Verses 11-19 Job complained of those present at his birth, for their tender attention to him. No creature comes into the world so helpless as man. God's power and providence upheld our frail lives, and his pity and patience spared our forfeited lives. Natural affection is put into parents' hearts by God. To desire to die that we may be with Christ, that we may be free from sin, is the effect and evidence of grace; but to desire to die, only that we may be delivered from the troubles of this life, savours of corruption. It is our wisdom and duty to make the best of that which is, be it living or dying; and so to live to the Lord, and die to the Lord, as in both to be his, ( Romans 14:8 ) . Observe how Job describes the repose of the grave; There the wicked cease from troubling. When persecutors die, they can no longer persecute. There the weary are at rest: in the grave they rest from all their labours.
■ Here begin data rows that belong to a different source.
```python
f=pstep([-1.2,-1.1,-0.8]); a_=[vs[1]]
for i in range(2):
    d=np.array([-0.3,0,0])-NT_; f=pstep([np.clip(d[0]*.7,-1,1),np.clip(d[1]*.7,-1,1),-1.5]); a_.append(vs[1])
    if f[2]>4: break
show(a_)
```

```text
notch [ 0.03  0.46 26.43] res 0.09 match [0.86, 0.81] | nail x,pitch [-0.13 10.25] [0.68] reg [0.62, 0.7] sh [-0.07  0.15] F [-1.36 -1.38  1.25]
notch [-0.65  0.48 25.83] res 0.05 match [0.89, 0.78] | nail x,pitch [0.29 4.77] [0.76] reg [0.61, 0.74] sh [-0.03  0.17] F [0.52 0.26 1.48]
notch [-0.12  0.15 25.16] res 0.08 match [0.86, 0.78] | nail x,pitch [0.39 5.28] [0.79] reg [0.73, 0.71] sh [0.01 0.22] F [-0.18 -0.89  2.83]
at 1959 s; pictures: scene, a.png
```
And a rest from sin, temptation, conflict, sorrows, and labours, remains in the presence and enjoyment of God. There believers rest in Jesus, nay, as far as we trust in the Lord Jesus and obey him, we here find rest to our souls, though in the world we have tribulation.

Verses 20-26 Job was like a man who had lost his way, and had no prospect of escape, or hope of better times. But surely he was in an ill frame for death when so unwilling to live. Let it be our constant care to get ready for another world, and then leave it to God to order our removal thither as he thinks fit. Grace teaches us in the midst of life's greatest comforts, to be willing to die, and in the midst of its greatest crosses, to be willing to live. Job's way was hid; he knew not wherefore God contended with him. The afflicted and tempted Christian knows something of this heaviness; when he has been looking too much at the things that are seen, some chastisement of his heavenly Father will give him a taste of this disgust of life, and a glance at these dark regions of despair. Nor is there any help until God shall restore to him the joys of his salvation. Blessed be God, the earth is full of his goodness, though full of man's wickedness. This life may be made tolerable if we attend to our duty. We look for eternal mercy, if willing to receive Christ as our Saviour.

Chapter Summary

INTRODUCTION TO JOB 3

In this chapter we have an account of Job's cursing the day of his birth, and the night of his conception; Job 3:1-3; first the day, to which he wishes the most extreme darkness, Job 3:4,5; then the night, to which he wishes the same and that it might be destitute of all joy, and be cursed by others as well as by himself, Job 3:6-9; The reasons follow, because it did not prevent his coming into the world, and because he died not on it, Job 3:10-12; which would, as he judged, have been an happiness to him; and this he illustrates by the still and quiet state of the dead, the company they are with, and their freedom from all trouble, oppression, and bondage, Job 3:13-19; but however, since it was otherwise with him, he desires his life might not be prolonged, and expostulates about the continuance of it, Job 3:20-23; and this by reason of his present troubles, which were many and great, and came upon him as he feared they would, and which had made him uneasy in his prosperity, Job 3:24-26.